The federal agency is depending on companies around the globe to help complete that mission.

"We have the nation's best and brightest building part of the space craft," he said.

Some of those best and brightest are in Stillwater, where engineers at Frontier Electronic Systems have designed some of the most critical systems on board Orion.

"It's our belief that it's gotta work right the first time, every time," said FES Aerospace Program Manager Waylon Shields.

Since the early 1990s, the company has been involved in space programs, first with satellites then working up to manned space programs including programs for the International Space Station (ISS) and Boeing's Starliner Program, which carries astronauts back and forth to the space station. The company has been working on the Orion program for the past five years.

"The Orion program is different because it has to keep the astronauts alive for longer periods of time," said Mike Ridgway, FES Programs & Engineering Manager. "Going back and forth to the space station may take a few hours or a few days. Going to the moon or to Mars is going to take several months even years to get there and back.

Using high tech automation, the company builds the electronics for the space capsule's life support systems. In the space lab, workers assemble some of those circuit boards by hand.

"High quality, high reliability. Not only is it important to keep the astronauts alive but part of that is keeping the electronics working so it can serve that purpose," Ridgway said. "I think the employees all take a real sense of pride in knowing how important their work is."

The company also made the hand controllers astronauts will use to guide the capsule once in space as well as the power protection units that will be used on the launch abort system, which propels the astronauts to safety if a rocket fails during launch.

"Everybody here puts everything they have into making sure things are done perfectly," said Shields. "Most people in Oklahoma, most people in Stillwater, don't even realize the amount of effect that we have on that."

The parts are tested on site using several technologies including a thermal vacuum chamber.

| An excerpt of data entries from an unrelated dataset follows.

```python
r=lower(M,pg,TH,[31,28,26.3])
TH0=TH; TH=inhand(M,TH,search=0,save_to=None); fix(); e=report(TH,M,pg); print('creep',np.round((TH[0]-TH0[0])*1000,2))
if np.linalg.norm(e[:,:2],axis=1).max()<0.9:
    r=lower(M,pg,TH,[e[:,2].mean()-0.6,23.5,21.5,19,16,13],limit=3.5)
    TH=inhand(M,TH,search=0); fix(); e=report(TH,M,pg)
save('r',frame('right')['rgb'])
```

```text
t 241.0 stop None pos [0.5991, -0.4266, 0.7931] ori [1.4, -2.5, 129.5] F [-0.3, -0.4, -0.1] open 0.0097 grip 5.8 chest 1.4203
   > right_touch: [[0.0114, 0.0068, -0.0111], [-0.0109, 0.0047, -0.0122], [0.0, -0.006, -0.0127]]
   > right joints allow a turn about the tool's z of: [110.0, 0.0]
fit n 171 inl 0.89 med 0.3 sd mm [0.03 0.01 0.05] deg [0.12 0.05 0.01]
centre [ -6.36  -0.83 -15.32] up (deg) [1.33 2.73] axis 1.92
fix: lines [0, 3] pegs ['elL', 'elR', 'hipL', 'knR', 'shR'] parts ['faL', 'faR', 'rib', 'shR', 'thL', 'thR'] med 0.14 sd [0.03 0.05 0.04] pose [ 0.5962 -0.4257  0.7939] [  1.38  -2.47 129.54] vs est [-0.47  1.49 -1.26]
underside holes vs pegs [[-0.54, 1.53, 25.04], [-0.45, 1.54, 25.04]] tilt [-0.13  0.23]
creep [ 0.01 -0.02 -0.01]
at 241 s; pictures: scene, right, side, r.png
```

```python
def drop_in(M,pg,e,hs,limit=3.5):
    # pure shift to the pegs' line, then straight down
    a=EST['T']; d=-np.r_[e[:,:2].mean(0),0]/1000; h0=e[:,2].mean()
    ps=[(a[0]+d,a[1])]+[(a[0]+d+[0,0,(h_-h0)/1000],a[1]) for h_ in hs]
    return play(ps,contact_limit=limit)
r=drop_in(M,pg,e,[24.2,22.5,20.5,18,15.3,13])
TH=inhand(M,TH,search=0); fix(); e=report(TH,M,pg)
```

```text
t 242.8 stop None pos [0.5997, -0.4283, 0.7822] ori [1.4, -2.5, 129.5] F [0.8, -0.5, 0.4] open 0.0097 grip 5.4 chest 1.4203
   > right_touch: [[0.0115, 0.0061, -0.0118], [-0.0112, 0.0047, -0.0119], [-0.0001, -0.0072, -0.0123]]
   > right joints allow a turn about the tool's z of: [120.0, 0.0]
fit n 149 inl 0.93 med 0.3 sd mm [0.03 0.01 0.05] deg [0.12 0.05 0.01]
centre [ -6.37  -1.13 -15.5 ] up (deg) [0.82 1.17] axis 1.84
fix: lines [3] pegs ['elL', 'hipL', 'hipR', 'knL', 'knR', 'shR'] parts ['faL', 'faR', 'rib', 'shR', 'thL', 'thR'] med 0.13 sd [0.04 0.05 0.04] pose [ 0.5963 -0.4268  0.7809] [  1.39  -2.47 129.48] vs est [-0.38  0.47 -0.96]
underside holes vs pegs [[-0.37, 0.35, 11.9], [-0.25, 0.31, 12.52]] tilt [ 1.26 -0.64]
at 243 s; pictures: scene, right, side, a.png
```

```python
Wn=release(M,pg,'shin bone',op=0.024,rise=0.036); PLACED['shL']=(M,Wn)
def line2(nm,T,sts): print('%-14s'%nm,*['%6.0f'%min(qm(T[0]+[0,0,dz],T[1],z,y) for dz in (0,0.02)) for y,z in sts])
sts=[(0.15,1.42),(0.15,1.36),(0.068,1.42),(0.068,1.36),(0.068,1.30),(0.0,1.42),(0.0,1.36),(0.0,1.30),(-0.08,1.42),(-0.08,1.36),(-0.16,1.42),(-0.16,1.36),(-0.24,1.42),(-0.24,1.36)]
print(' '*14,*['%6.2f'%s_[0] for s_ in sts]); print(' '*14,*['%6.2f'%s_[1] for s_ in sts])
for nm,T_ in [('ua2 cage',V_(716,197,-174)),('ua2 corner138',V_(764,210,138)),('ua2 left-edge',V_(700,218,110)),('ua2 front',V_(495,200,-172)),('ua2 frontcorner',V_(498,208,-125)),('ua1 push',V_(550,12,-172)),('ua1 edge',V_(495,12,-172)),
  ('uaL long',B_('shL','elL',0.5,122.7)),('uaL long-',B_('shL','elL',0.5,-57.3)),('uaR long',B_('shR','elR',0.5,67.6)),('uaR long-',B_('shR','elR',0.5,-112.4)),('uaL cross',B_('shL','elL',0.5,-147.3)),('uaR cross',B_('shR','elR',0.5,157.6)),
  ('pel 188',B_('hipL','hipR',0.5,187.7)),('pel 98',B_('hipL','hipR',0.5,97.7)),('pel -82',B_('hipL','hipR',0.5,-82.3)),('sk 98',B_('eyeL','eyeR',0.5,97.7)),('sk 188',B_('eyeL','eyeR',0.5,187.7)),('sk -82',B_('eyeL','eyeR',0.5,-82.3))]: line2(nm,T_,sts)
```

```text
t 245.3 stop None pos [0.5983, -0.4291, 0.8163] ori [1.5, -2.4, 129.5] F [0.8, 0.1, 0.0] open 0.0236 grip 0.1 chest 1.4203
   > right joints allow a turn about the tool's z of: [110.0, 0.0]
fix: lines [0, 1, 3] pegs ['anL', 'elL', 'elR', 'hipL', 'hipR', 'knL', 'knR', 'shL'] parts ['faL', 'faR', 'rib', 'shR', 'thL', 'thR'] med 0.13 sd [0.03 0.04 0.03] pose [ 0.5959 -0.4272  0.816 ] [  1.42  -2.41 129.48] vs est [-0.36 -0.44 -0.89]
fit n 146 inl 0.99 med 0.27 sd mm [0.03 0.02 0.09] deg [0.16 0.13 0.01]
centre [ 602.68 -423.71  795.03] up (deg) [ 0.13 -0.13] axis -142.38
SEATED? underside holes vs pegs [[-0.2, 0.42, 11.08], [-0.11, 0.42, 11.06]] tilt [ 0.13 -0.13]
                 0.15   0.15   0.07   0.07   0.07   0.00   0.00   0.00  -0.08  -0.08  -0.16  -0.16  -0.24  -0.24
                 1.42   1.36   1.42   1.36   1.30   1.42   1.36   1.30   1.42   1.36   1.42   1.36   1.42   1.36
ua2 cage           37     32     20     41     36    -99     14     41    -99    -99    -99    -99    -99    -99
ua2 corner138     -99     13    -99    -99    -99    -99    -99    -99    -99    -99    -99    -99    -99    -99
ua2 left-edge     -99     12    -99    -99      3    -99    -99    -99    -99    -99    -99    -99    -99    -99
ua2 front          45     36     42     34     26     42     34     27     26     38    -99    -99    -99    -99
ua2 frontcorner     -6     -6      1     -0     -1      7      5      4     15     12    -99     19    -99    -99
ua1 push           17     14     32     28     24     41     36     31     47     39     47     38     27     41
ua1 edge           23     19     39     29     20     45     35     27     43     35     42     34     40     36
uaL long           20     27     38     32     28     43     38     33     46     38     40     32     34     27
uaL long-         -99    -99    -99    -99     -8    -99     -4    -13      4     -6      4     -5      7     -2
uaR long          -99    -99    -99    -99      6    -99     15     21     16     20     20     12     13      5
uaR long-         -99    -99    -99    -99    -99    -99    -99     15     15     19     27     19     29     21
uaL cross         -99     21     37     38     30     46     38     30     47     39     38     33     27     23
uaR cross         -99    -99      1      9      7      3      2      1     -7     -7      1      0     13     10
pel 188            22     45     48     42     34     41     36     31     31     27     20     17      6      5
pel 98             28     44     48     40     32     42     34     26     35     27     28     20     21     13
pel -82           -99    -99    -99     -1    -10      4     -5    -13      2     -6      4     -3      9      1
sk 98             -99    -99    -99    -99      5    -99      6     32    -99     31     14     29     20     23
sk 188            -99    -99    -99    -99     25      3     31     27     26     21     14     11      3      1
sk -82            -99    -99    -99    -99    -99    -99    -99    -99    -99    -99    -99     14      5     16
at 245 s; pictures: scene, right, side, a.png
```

"It will emulate a space environment, pull vacuum where there's no air and then we can also introduce the temperature radiance to very cold to very hot," said Darryl Smith, a program manager at FES. "If the electronics survive then the astronauts survive."

Once the parts pass the testing, FES ships the them to NASA to be installed on Orion.

"It's pretty exciting how Oklahoma is helping us out," said Lundquist. "We have some really bright people here, but we don't have the industrial base here to support building and testing all this equipment, so we rely on the expertise across the country. They are all contributing to the cause here to further humans farther in space than we've ever gone before."

"One of the sayings around here is 'the road to Mars goes through Stillwater, Oklahoma,'" said Shields.

Other Oklahoma companies supplying systems to NASA for deep space exploration include BlackHawk Industrial in Broken Arrow, Brown Aviation Tool Supply, Electro Enterprises, Inc., International Crystal Manufacturing Company all in Oklahoma City, First Vision Services, LLC in Newcastle, Chickasaw Advisory Services, LLC in Norman and Precision Fitting & Gauge Co. in Tulsa.

Orion will blast off for one more unmanned flight by 2020 with an actual crew expected to launch in 2024.